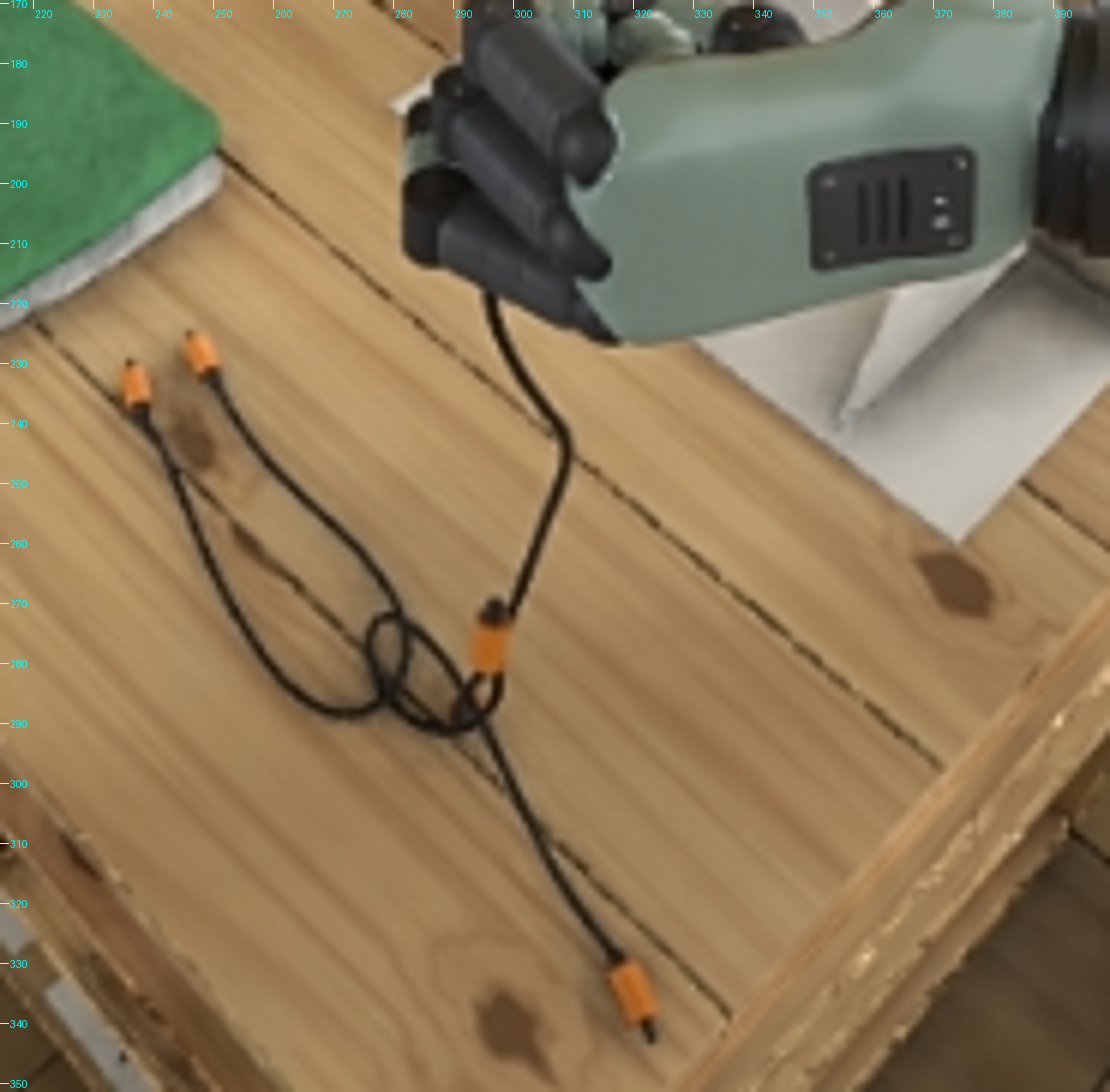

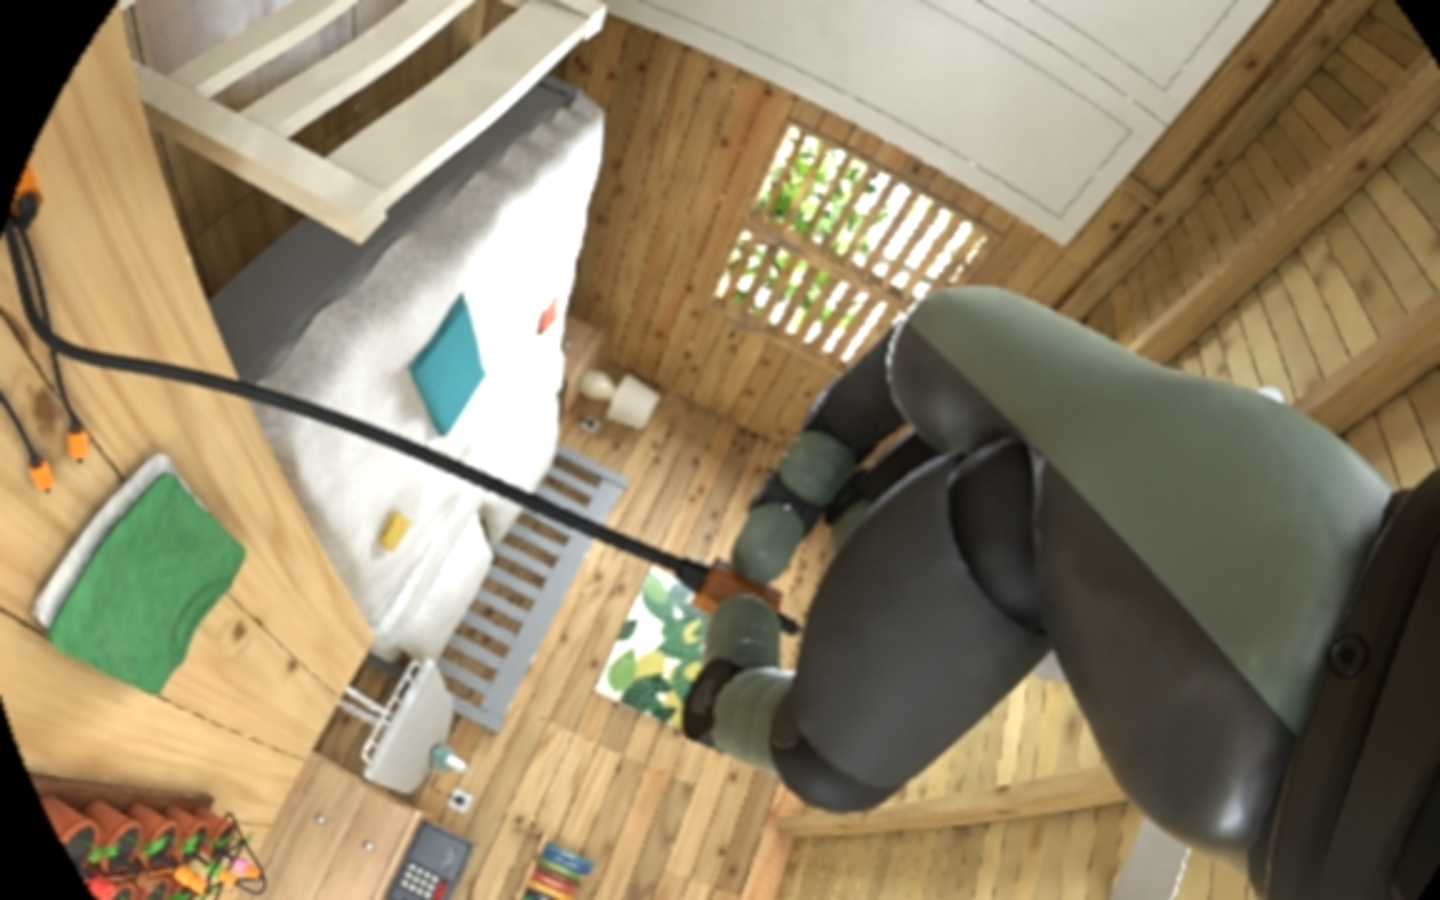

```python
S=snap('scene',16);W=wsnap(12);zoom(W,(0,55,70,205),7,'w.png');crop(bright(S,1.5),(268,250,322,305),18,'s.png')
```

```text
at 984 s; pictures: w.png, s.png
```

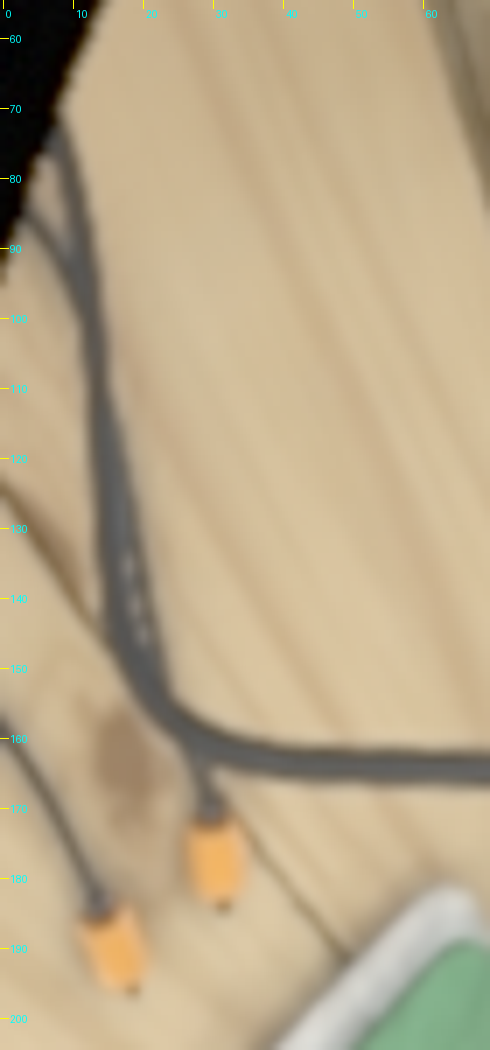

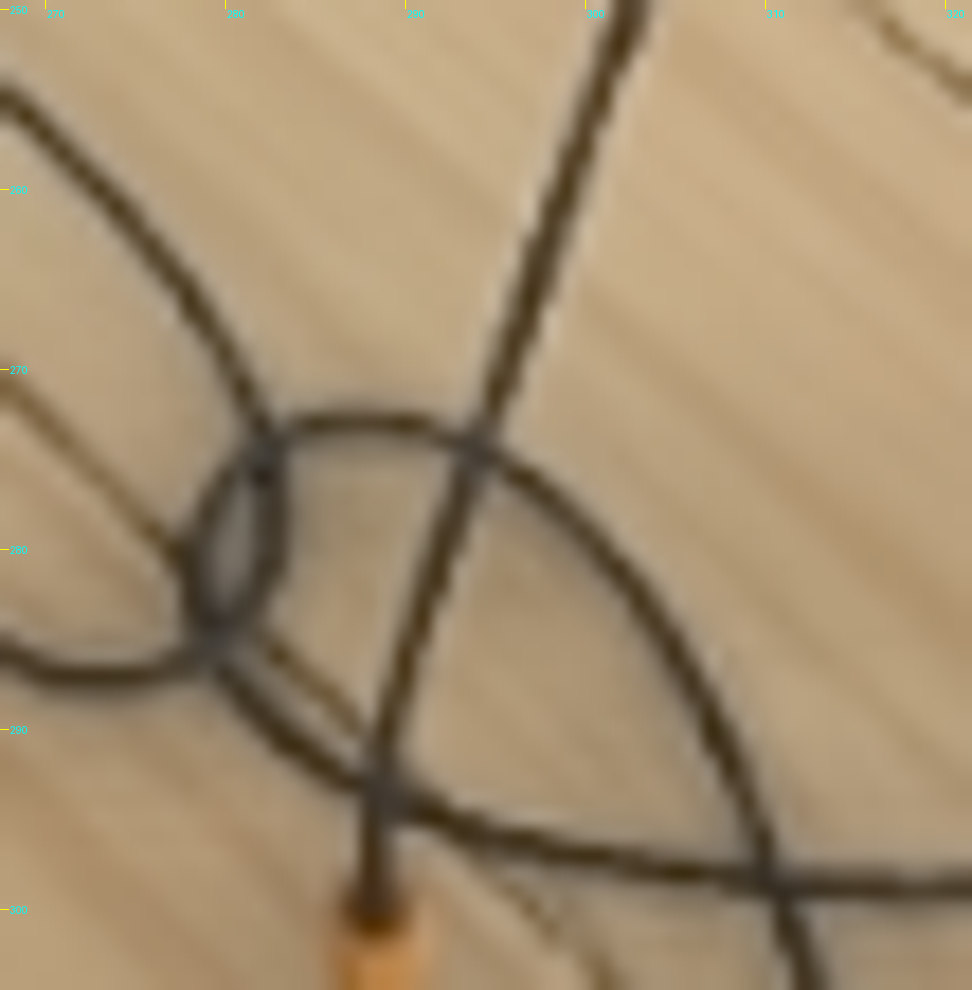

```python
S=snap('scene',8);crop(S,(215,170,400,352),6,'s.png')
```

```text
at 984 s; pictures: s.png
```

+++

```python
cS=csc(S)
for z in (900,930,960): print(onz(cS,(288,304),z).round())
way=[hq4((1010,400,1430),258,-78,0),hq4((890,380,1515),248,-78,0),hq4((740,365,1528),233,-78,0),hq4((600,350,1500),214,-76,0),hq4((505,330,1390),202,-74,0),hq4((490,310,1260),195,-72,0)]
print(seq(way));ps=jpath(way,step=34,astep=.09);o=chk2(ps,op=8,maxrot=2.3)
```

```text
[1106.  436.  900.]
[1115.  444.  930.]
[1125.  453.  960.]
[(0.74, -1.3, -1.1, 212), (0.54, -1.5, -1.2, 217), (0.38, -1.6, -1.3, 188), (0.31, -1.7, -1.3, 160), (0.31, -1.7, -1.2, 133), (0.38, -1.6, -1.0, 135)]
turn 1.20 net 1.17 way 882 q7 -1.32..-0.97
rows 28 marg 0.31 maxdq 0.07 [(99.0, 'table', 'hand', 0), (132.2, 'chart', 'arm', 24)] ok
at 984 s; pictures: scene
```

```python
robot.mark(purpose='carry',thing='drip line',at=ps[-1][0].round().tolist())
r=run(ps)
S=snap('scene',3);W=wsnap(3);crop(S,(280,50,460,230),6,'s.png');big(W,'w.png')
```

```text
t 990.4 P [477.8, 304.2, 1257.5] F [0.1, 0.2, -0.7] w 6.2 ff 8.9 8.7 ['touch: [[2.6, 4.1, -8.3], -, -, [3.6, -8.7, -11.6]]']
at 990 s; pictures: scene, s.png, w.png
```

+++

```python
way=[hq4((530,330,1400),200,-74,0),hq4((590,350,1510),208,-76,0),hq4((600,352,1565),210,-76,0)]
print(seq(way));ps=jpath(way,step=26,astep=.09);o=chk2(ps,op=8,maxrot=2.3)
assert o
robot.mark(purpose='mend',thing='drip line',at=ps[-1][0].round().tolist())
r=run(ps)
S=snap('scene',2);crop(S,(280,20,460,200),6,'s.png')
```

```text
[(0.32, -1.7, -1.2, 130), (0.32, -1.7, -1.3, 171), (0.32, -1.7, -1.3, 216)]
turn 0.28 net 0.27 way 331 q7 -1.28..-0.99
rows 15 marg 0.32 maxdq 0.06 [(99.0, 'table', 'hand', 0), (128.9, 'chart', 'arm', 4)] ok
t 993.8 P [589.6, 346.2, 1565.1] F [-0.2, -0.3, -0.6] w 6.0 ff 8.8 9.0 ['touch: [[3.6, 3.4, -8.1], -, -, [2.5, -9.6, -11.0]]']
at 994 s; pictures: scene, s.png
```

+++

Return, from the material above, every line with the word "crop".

S=snap('scene',16);W=wsnap(12);zoom(W,(0,55,70,205),7,'w.png');crop(bright(S,1.5),(268,250,322,305),18,'s.png')
S=snap('scene',8);crop(S,(215,170,400,352),6,'s.png')
S=snap('scene',3);W=wsnap(3);crop(S,(280,50,460,230),6,'s.png');big(W,'w.png')
S=snap('scene',2);crop(S,(280,20,460,200),6,'s.png')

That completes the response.